Sulla volontà di Finlandia e Svezia di entrare a far parte dell’organizzazione, il portavoce del Cremlino, Dmitry Peskov, ha dichiarato lo scorso 11 aprile che «un ulteriore allargamento della NATO non contribuirà alla sicurezza nel continente europeo». Oggi, a distanza di due giorni, i primi ministri di Svezia e Finlandia hanno parlato del futuro, con particolare riguardo nei confronti della scelta di mantenere la propria neutralità o aderire alla NATO. Si tratta di un dubbio che, senza la guerra in Ucraina, avrebbe di certo un esito scontato, come dimostra un sondaggio rivolto alla popolazione finlandese nel 2019, quando soltanto il 20% degli intervistati si mostrò favorevole all’adesione all’Alleanza Atlantica.
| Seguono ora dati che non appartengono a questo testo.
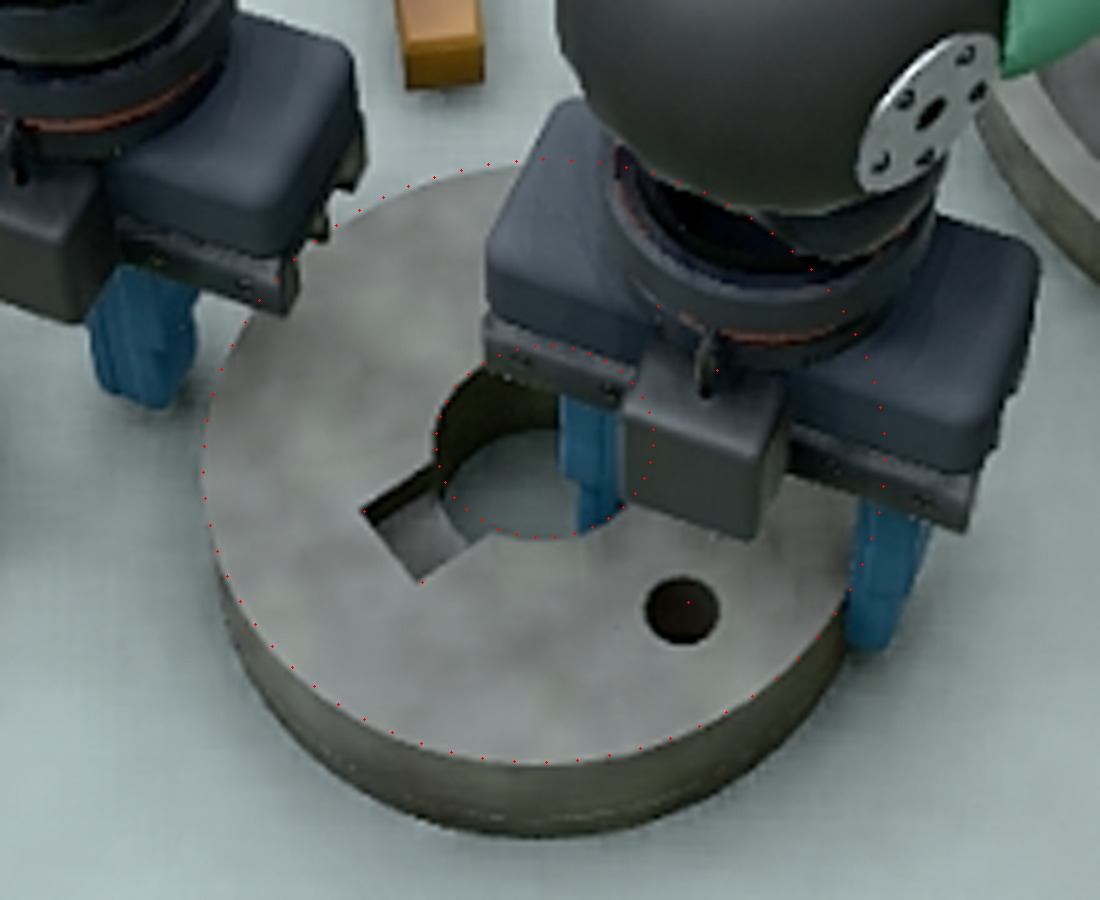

Ma la guerra in Ucraina c’è da quasi due mesi ormai e, come ha dichiarato il primo ministro svedese nel corso della conferenza stampa, «c’è un prima e un dopo il 24 febbraio». Sul binomio con la Finlandia, Magdalena Andersson ha sottolineato quanto «sarà importante per la Svezia la scelta del Paese», ammettendo che la decisione finale sarà influenzata da quanto accadrà a Helsinki. Durante la stessa conferenza stampa, Sanna Marin ha  affermato che «la Finlandia condivide con la Russia un lungo confine», e oggi non può far altro che riflettere sul suo comportamento in Ucraina. «È una guerra in Europa che non volevamo accadesse, ma ora purtroppo è così. Sarà necessario capire cosa fare per evitare che accada nel nostro Paese».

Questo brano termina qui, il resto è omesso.